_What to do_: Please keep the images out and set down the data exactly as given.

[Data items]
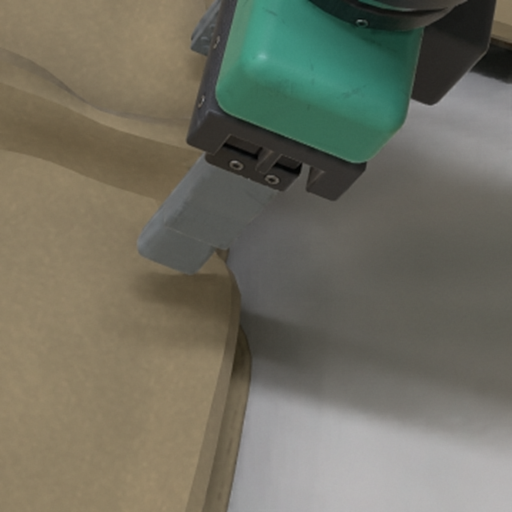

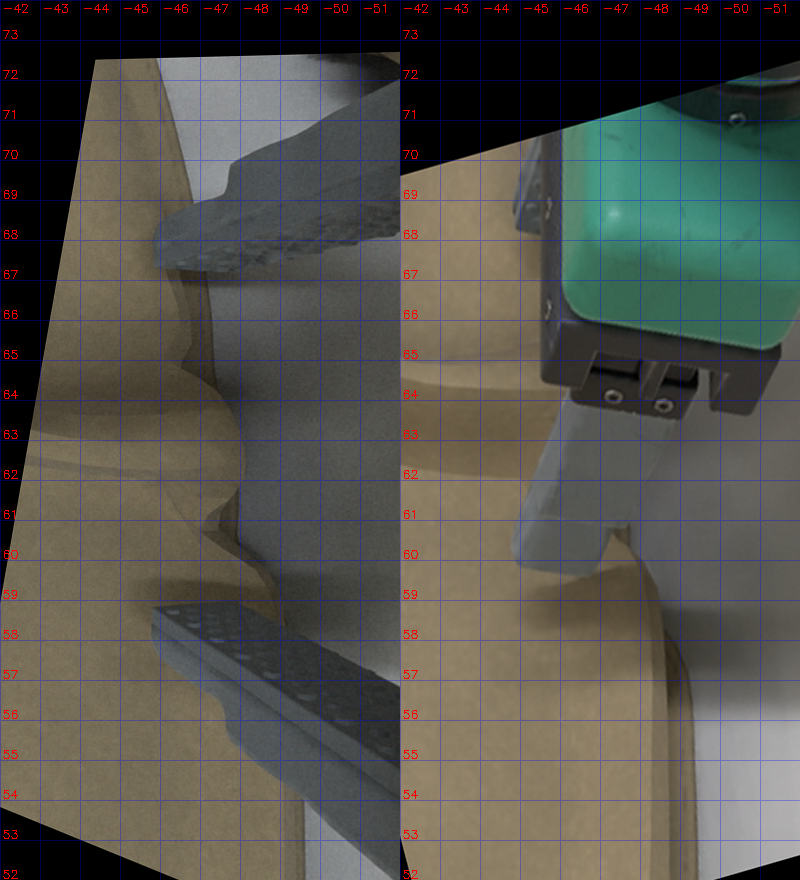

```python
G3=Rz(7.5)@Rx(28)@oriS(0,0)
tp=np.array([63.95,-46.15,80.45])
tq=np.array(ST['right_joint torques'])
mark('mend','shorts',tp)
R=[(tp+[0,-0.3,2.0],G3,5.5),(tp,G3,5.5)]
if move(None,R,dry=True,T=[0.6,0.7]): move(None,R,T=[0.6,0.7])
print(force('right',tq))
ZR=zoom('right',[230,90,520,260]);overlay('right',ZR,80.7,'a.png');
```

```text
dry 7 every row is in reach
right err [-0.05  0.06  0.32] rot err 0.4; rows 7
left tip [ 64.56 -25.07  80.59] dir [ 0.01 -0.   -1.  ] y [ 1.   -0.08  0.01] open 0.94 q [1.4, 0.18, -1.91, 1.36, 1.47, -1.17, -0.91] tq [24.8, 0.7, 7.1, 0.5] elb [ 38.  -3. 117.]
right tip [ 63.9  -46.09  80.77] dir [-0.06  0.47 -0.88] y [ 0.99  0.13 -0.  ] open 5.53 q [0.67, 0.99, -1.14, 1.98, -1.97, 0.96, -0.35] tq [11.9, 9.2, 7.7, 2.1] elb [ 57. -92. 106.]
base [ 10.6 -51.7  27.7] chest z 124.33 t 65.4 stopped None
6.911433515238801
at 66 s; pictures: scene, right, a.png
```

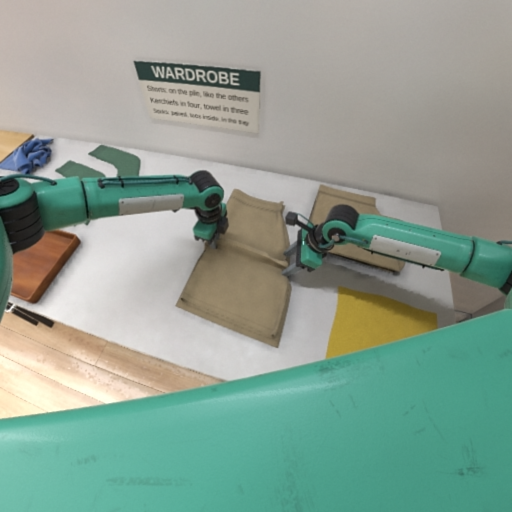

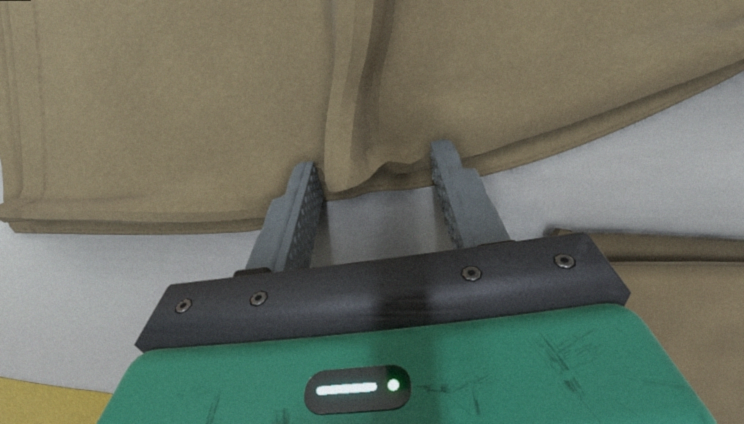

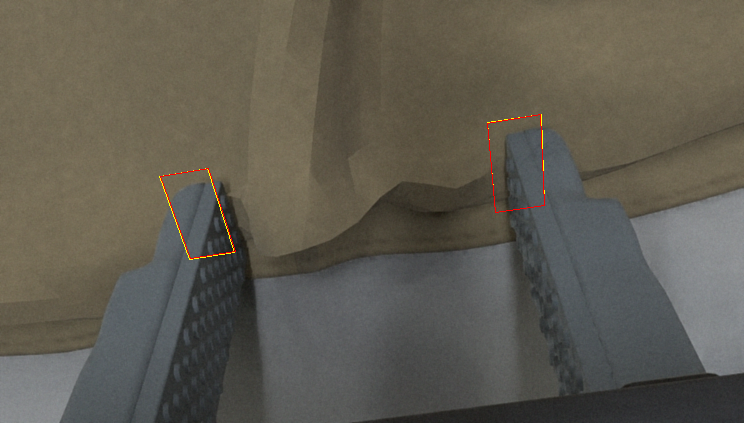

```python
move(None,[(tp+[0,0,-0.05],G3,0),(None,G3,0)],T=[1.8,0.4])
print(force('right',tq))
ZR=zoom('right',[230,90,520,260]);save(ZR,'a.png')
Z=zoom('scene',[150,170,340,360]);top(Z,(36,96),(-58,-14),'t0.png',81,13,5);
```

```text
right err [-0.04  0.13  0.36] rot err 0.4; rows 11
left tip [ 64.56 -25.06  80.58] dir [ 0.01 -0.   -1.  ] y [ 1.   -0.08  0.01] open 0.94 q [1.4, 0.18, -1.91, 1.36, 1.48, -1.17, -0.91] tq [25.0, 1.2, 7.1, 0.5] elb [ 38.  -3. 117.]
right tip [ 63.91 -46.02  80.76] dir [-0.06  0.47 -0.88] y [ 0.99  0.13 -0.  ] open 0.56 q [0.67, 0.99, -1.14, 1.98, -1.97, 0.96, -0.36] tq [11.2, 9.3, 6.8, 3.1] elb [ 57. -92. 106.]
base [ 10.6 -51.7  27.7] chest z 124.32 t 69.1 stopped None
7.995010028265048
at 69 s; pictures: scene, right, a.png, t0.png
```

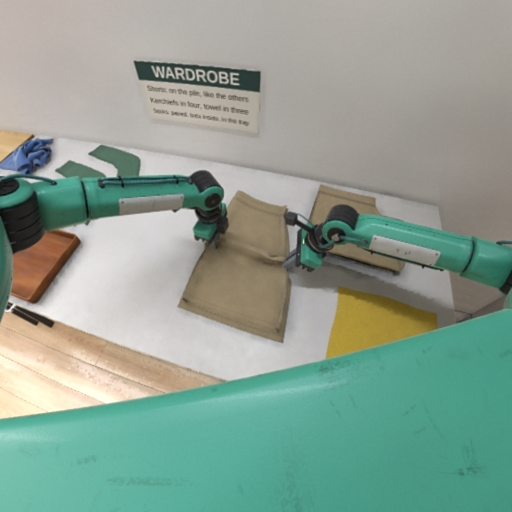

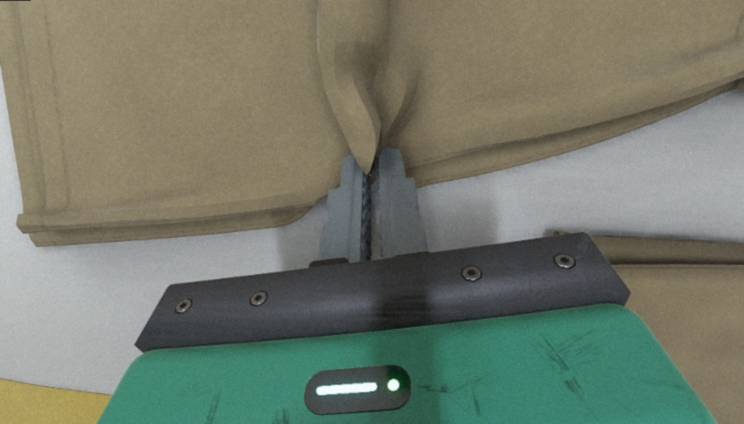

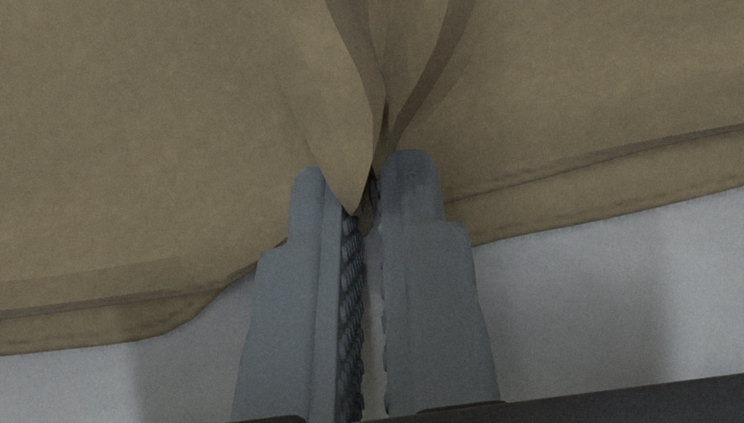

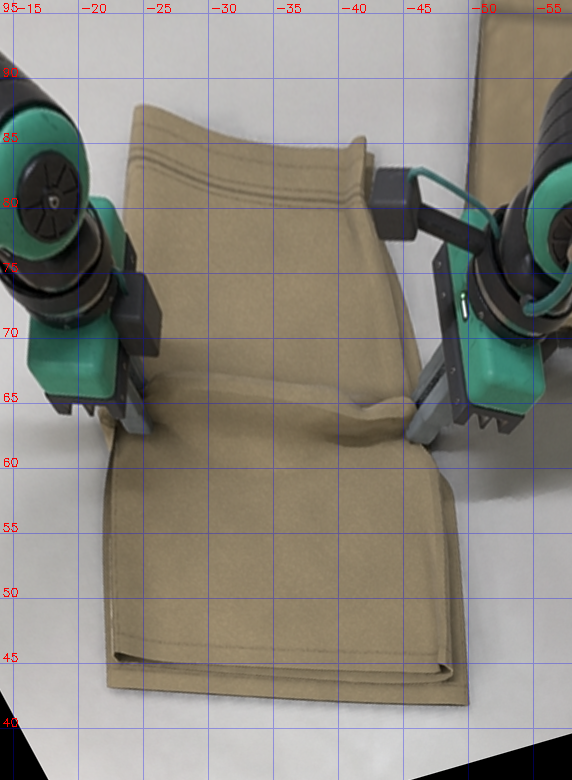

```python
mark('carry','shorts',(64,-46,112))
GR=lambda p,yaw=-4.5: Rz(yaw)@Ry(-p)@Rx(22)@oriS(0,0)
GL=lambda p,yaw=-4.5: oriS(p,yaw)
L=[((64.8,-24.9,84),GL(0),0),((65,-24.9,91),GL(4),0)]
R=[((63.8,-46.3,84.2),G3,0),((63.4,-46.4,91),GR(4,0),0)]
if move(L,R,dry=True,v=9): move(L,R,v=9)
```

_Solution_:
```python
G3=Rz(7.5)@Rx(28)@oriS(0,0)
tp=np.array([63.95,-46.15,80.45])
tq=np.array(ST['right_joint torques'])
mark('mend','shorts',tp)
R=[(tp+[0,-0.3,2.0],G3,5.5),(tp,G3,5.5)]
if move(None,R,dry=True,T=[0.6,0.7]): move(None,R,T=[0.6,0.7])
print(force('right',tq))
ZR=zoom('right',[230,90,520,260]);overlay('right',ZR,80.7,'a.png');
```

```text
dry 7 every row is in reach
right err [-0.05  0.06  0.32] rot err 0.4; rows 7
left tip [ 64.56 -25.07  80.59] dir [ 0.01 -0.   -1.  ] y [ 1.   -0.08  0.01] open 0.94 q [1.4, 0.18, -1.91, 1.36, 1.47, -1.17, -0.91] tq [24.8, 0.7, 7.1, 0.5] elb [ 38.  -3. 117.]
right tip [ 63.9  -46.09  80.77] dir [-0.06  0.47 -0.88] y [ 0.99  0.13 -0.  ] open 5.53 q [0.67, 0.99, -1.14, 1.98, -1.97, 0.96, -0.35] tq [11.9, 9.2, 7.7, 2.1] elb [ 57. -92. 106.]
base [ 10.6 -51.7  27.7] chest z 124.33 t 65.4 stopped None
6.911433515238801
at 66 s; pictures: scene, right, a.png
```




```python
move(None,[(tp+[0,0,-0.05],G3,0),(None,G3,0)],T=[1.8,0.4])
print(force('right',tq))
ZR=zoom('right',[230,90,520,260]);save(ZR,'a.png')
Z=zoom('scene',[150,170,340,360]);top(Z,(36,96),(-58,-14),'t0.png',81,13,5);
```

```text
right err [-0.04  0.13  0.36] rot err 0.4; rows 11
left tip [ 64.56 -25.06  80.58] dir [ 0.01 -0.   -1.  ] y [ 1.   -0.08  0.01] open 0.94 q [1.4, 0.18, -1.91, 1.36, 1.48, -1.17, -0.91] tq [25.0, 1.2, 7.1, 0.5] elb [ 38.  -3. 117.]
right tip [ 63.91 -46.02  80.76] dir [-0.06  0.47 -0.88] y [ 0.99  0.13 -0.  ] open 0.56 q [0.67, 0.99, -1.14, 1.98, -1.97, 0.96, -0.36] tq [11.2, 9.3, 6.8, 3.1] elb [ 57. -92. 106.]
base [ 10.6 -51.7  27.7] chest z 124.32 t 69.1 stopped None
7.995010028265048
at 69 s; pictures: scene, right, a.png, t0.png
```





```python
mark('carry','shorts',(64,-46,112))
GR=lambda p,yaw=-4.5: Rz(yaw)@Ry(-p)@Rx(22)@oriS(0,0)
GL=lambda p,yaw=-4.5: oriS(p,yaw)
L=[((64.8,-24.9,84),GL(0),0),((65,-24.9,91),GL(4),0)]
R=[((63.8,-46.3,84.2),G3,0),((63.4,-46.4,91),GR(4,0),0)]
if move(L,R,dry=True,v=9): move(L,R,v=9)
```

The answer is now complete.